Only 53% of companies plan to focus on improving working capital in 2013
(Toronto, 20 February 2013) While 80% of Canada’s financial executives remain focused on increasing operational efficiency and reducing costs this year, only 53% are looking at ways to improve working capital. That could be a missed opportunity, according to a new Canadian Financial Executives Research Foundation (CFERF) study sponsored by EY.
“The importance of effective working capital management is often overlooked,” says Michael Conway, Chief Executive and National President of Financial Executives International (FEI) Canada. “Skillful cash management and good cash forecasting are keys to the successful financing of any enterprise.”
Working capital optimization, published by CFERF, the research arm of FEI Canada, found 48% of companies undertook a working capital improvement program and, of those that did, 69% said they achieved a high success rate. Although businesses remain highly focused on cost reduction (80%), profitability improvement (75%) and system implementations (50%), the findings suggest that a balanced approach to managing competing priorities can generate significant returns.
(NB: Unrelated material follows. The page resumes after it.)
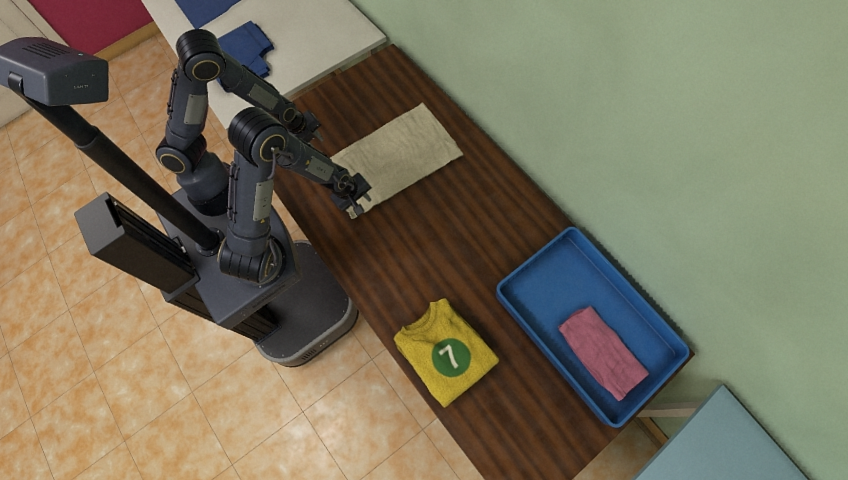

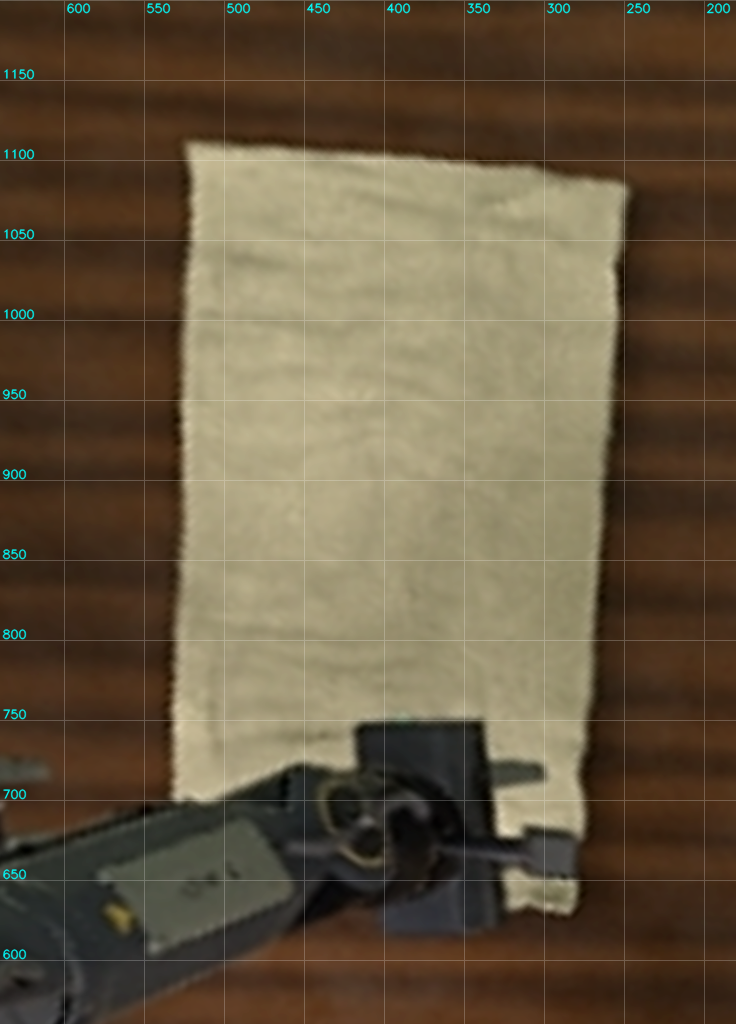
“The impact of cash flow should ultimately be ingrained in all initiatives,” explains Simon Rockcliffe, Senior Manager, Working Capital Advisory Services at EY. “Anything from renegotiating supplier contracts to reducing manufacturing waste can have an impact on working capital performance, so it makes sense to ensure that impact is considered and the results optimized, both in the short- and long-term.”
The survey also found companies that tended to be more proactive – by executing improvement initiatives, reviewing performance more frequently and reporting more accurate cash forecasts – were the ones that placed high importance on working capital management.
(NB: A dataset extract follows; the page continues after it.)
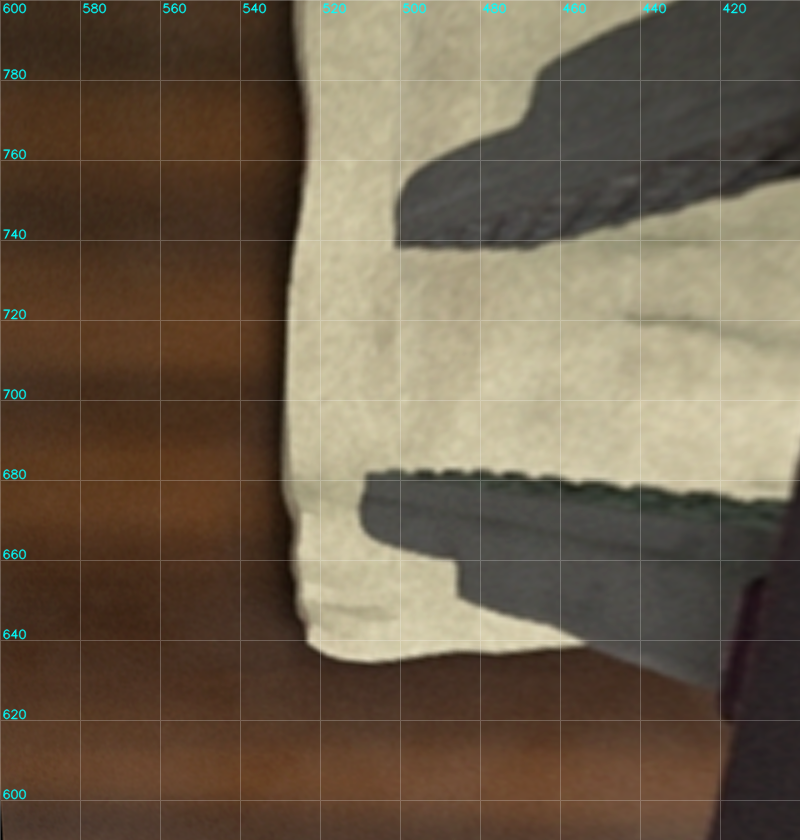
“Too often, working capital management has become a reactive, month-end or even window dressing exercise,” adds Rockcliffe. “While there’s no silver bullet for improving working capital performance, every organization should adopt a tailored approach if they hope to enhance overall business performance.”
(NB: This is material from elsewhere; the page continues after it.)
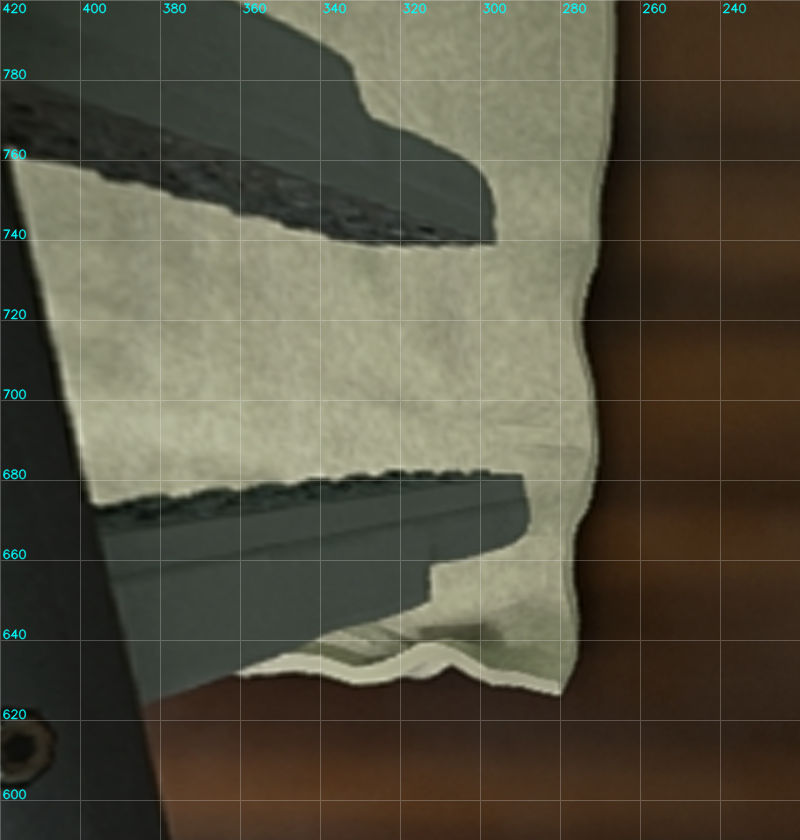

“Finance executives have many competing priorities moving into 2013 and management’s time will become ever more precious,” adds Conway. “But ensuring a focus on cash and working capital can have substantial payback, rapidly generating liquidity that can be reinvested into the business.”
About the survey
The study comprises the results of an online survey of Canadian financial executives in November 2012. Further insights were gathered at executive roundtables in Toronto and Montreal. More than half (56%) of respondents were CFOs, and 17% held the title of VP Finance. Respondents were drawn from a wide range of industry groups and sectors. Of respondents, 55% were from private companies, and 35% from public.
About the Canadian Financial Executives Research Foundation
CFERF is the non-profit research institute of FEI Canada. The foundation’s mandate is to advance the profession and practices of financial management through research. CFERF undertakes objective research projects relevant to the needs of Canada’s senior financial executives in working toward the advancement of corporate efficiency in Canada.
About Financial Executives International Canada
FEI Canada is the all-industry professional membership association for senior financial executives. With 11 chapters across Canada and 1,800 members, it provides professional development, thought leadership and advocacy services to its members. The association membership, which consists of chief financial officers, audit committee directors and senior executives in the finance, controller, treasury and taxation functions, represents a significant number of Canada’s leading and most influential corporations.